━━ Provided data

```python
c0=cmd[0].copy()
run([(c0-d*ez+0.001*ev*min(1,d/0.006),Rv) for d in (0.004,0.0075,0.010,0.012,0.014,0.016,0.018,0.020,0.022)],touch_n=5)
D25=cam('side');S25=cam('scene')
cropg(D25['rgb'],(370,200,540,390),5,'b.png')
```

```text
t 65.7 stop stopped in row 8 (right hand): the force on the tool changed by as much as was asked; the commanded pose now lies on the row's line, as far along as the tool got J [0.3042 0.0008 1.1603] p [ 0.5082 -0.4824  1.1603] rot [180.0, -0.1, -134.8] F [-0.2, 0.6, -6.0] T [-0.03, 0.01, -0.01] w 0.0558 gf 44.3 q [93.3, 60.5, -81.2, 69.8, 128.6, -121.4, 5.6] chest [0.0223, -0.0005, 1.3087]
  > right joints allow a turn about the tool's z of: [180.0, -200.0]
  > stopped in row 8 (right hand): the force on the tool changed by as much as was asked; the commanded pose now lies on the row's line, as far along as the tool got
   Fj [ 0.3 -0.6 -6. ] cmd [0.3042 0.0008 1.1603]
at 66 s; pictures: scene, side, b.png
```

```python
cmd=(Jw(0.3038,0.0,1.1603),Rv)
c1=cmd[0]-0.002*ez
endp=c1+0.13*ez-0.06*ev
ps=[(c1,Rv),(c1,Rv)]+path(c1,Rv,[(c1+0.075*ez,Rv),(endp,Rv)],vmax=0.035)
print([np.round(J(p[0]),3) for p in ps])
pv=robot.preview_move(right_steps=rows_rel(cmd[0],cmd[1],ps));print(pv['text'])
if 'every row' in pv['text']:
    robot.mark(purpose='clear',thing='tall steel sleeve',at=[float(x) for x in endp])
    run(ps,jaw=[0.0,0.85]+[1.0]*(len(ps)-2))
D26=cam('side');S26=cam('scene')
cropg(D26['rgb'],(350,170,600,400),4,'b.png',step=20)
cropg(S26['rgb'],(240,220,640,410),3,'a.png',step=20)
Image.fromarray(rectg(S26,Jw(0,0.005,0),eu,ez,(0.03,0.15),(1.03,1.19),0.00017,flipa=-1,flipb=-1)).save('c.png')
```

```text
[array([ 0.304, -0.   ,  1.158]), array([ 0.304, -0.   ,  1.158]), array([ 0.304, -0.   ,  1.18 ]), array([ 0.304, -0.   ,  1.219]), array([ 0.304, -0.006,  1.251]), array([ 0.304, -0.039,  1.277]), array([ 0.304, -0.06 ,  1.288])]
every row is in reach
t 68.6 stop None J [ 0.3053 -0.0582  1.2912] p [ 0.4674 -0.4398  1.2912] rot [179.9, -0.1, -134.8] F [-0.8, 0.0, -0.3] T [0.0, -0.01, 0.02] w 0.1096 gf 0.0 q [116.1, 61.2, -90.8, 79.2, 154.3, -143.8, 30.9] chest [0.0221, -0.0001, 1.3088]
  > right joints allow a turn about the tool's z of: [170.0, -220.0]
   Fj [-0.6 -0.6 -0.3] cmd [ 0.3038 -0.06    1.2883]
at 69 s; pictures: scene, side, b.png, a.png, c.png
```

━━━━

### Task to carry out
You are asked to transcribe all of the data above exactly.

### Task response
```python
c0=cmd[0].copy()
run([(c0-d*ez+0.001*ev*min(1,d/0.006),Rv) for d in (0.004,0.0075,0.010,0.012,0.014,0.016,0.018,0.020,0.022)],touch_n=5)
D25=cam('side');S25=cam('scene')
cropg(D25['rgb'],(370,200,540,390),5,'b.png')
```

```text
t 65.7 stop stopped in row 8 (right hand): the force on the tool changed by as much as was asked; the commanded pose now lies on the row's line, as far along as the tool got J [0.3042 0.0008 1.1603] p [ 0.5082 -0.4824  1.1603] rot [180.0, -0.1, -134.8] F [-0.2, 0.6, -6.0] T [-0.03, 0.01, -0.01] w 0.0558 gf 44.3 q [93.3, 60.5, -81.2, 69.8, 128.6, -121.4, 5.6] chest [0.0223, -0.0005, 1.3087]
  > right joints allow a turn about the tool's z of: [180.0, -200.0]
  > stopped in row 8 (right hand): the force on the tool changed by as much as was asked; the commanded pose now lies on the row's line, as far along as the tool got
   Fj [ 0.3 -0.6 -6. ] cmd [0.3042 0.0008 1.1603]
at 66 s; pictures: scene, side, b.png
```

```python
cmd=(Jw(0.3038,0.0,1.1603),Rv)
c1=cmd[0]-0.002*ez
endp=c1+0.13*ez-0.06*ev
ps=[(c1,Rv),(c1,Rv)]+path(c1,Rv,[(c1+0.075*ez,Rv),(endp,Rv)],vmax=0.035)
print([np.round(J(p[0]),3) for p in ps])
pv=robot.preview_move(right_steps=rows_rel(cmd[0],cmd[1],ps));print(pv['text'])
if 'every row' in pv['text']:
    robot.mark(purpose='clear',thing='tall steel sleeve',at=[float(x) for x in endp])
    run(ps,jaw=[0.0,0.85]+[1.0]*(len(ps)-2))
D26=cam('side');S26=cam('scene')
cropg(D26['rgb'],(350,170,600,400),4,'b.png',step=20)
cropg(S26['rgb'],(240,220,640,410),3,'a.png',step=20)
Image.fromarray(rectg(S26,Jw(0,0.005,0),eu,ez,(0.03,0.15),(1.03,1.19),0.00017,flipa=-1,flipb=-1)).save('c.png')
```

```text
[array([ 0.304, -0.   ,  1.158]), array([ 0.304, -0.   ,  1.158]), array([ 0.304, -0.   ,  1.18 ]), array([ 0.304, -0.   ,  1.219]), array([ 0.304, -0.006,  1.251]), array([ 0.304, -0.039,  1.277]), array([ 0.304, -0.06 ,  1.288])]
every row is in reach
t 68.6 stop None J [ 0.3053 -0.0582  1.2912] p [ 0.4674 -0.4398  1.2912] rot [179.9, -0.1, -134.8] F [-0.8, 0.0, -0.3] T [0.0, -0.01, 0.02] w 0.1096 gf 0.0 q [116.1, 61.2, -90.8, 79.2, 154.3, -143.8, 30.9] chest [0.0221, -0.0001, 1.3088]
  > right joints allow a turn about the tool's z of: [170.0, -220.0]
   Fj [-0.6 -0.6 -0.3] cmd [ 0.3038 -0.06    1.2883]
at 69 s; pictures: scene, side, b.png, a.png, c.png
```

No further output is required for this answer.